In PIE we campaigned for the abolition of the age of consent, arguing for its replacement by an alternative legal approach that we believed would more effectively protect children from abuse. This would focus criminal law enforcement efforts more tightly on encounters that were clearly not wanted by the child, and in which there was evidence of coercion or manipulation. We felt there was a case to be made for general freedom of intimate contacts, without age as a criterion, and saw a role for the civil law as a far more nuanced means for adjudicating cases in which consent was in doubt than the blunt instrument of the criminal process, which is often traumatic for child witnesses as well as accused adults (Grondin, 2011; Heller, 2016; Malón, 2009; Oellerich, 2002).

We were an open, democratically-run organisation with a formal constitution. We lobbied parliament and presented our law reform proposals to the government (PIE, 1975).
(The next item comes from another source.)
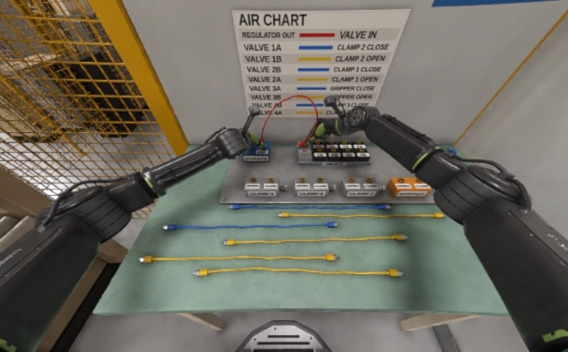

Word reached me that Roy Jenkins, arguably the greatest Home Secretary the country has ever had, let it be known to a senior civil servant he thought our ideas were excellent, before adding that we “didn’t have ‘a cat in hell’s chance’ of success”. This lowly estimation of our prospects made it into Basannavar’s book, but not, alas, Jenkins’ high opinion of our proposals.
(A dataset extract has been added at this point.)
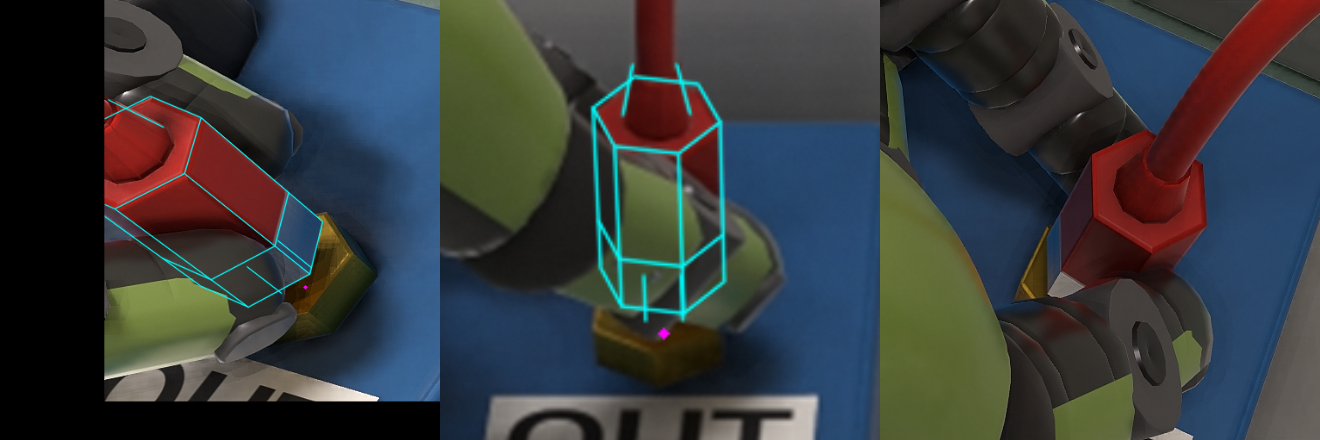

As for my book, it discussed children’s rights and grounded PIE’s case on philosophical foundations, while adding my own personal caveats. We were emphatically opposed to violence against children and explicitly took a stance against corporal punishment in schools, which was both lawful and still quite prevalent in those days.

So to see our work framed as promoting sexual violence, and indeed somehow sexually violent in itself, does not fill me with joy. But this is a Commentary in an academic journal, and I will endeavour to be as objective as I can. This quest for objectivity is fortunately made quite easy in one key respect: there is little temptation for me to take issue in a partisan way with Basannavar’s historical narrative, especially as it concerns PIE and me personally. His accuracy is not the problem.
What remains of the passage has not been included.